Her voice died in the darkness.
She turned back, found the path such as it was and began to walk it as quickly as she could. Maybe she hadn’t seen anything? It could easily have been leaves, a twig, a mudbank.
She tried to orient herself by the moon but a wisp of cloud had moved over it again, like the curtain in a stage show, telling the audience to go home.
She began to stop every few feet and yell for her friends and also just “Help!” “I’m lost”. She remembered her Aunt Meg telling her, when she’d been lost for two minutes at the beach, “no one is ever really lost, She said. “We are all here to find you.” ‘That had comforted her then, when she was seven, but it wasn’t comforting her now.
She was screaming so hard she started to go hoarse. Tears of fear and frustration began running down her face and she picked up her pace although she had no real idea of what direction to run in.
Finally, she heard a loud “Shh! For Chrissakes, what are you doing?” and saw Carole, her shirt misbuttoned and the rest of her cat makeup smeared across one cheek bursting through two trees, with Lamont following right behind.
“Here,” Lamont said, “Have some of this.” He put the bottle of vodka, almost empty now in her hands and put his arm around her as they walked back to the Talmadge graves.
“What are you so worked up about, Al?” He asked.
She couldn’t really say. She just shrugged and smiled.
“I got lost, I guess.”
“You weren’t gone very long,” Carole said. “We thought you were just taking a shit.”

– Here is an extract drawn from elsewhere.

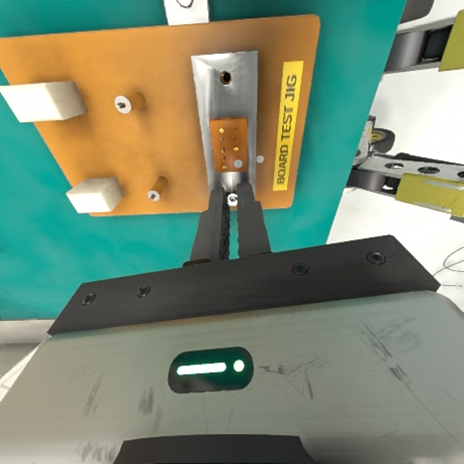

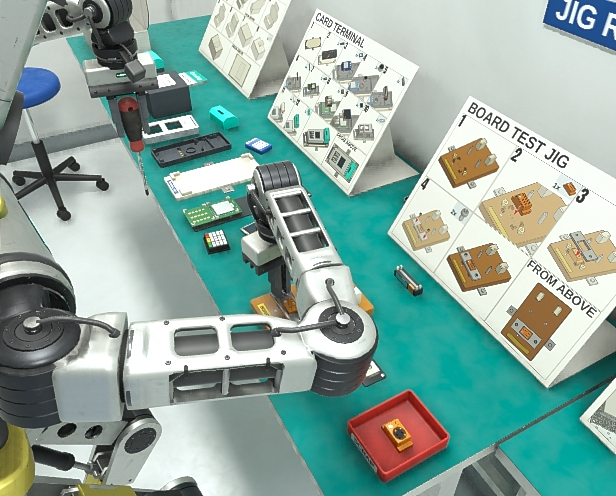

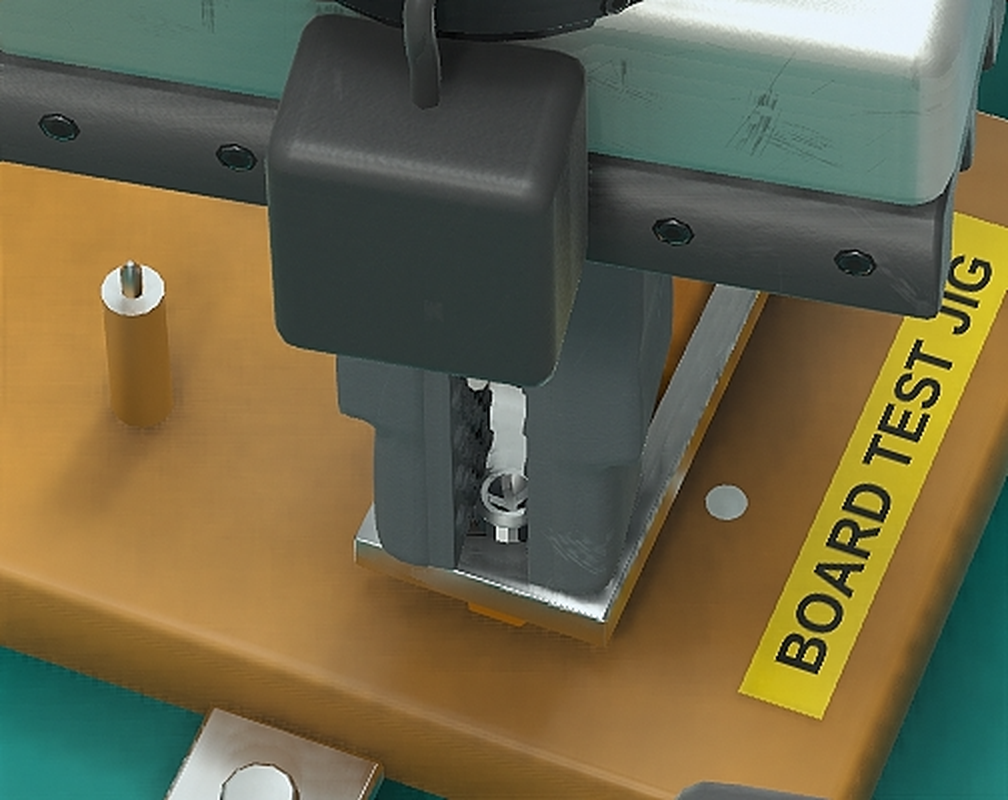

They all laughed about it. It was getting late so they had one more puff each and headed back to Lamont’s car, and then home.
The next day was a Sunday but when they got back to school on Monday the place was abuzz with the news that a girl had been murdered, on Halloween night. Her body was found the next day by some kids playing hide and go seek in the old cemetery.
Aleta didn’t know the girl. Had never seen her. Anyway, she was probably already dead, if that had been what she saw and not just a mess of mud and twigs. It wasn’t her fault.
Still, she didn’t smoke dope again for decades afterwards and never told anyone why.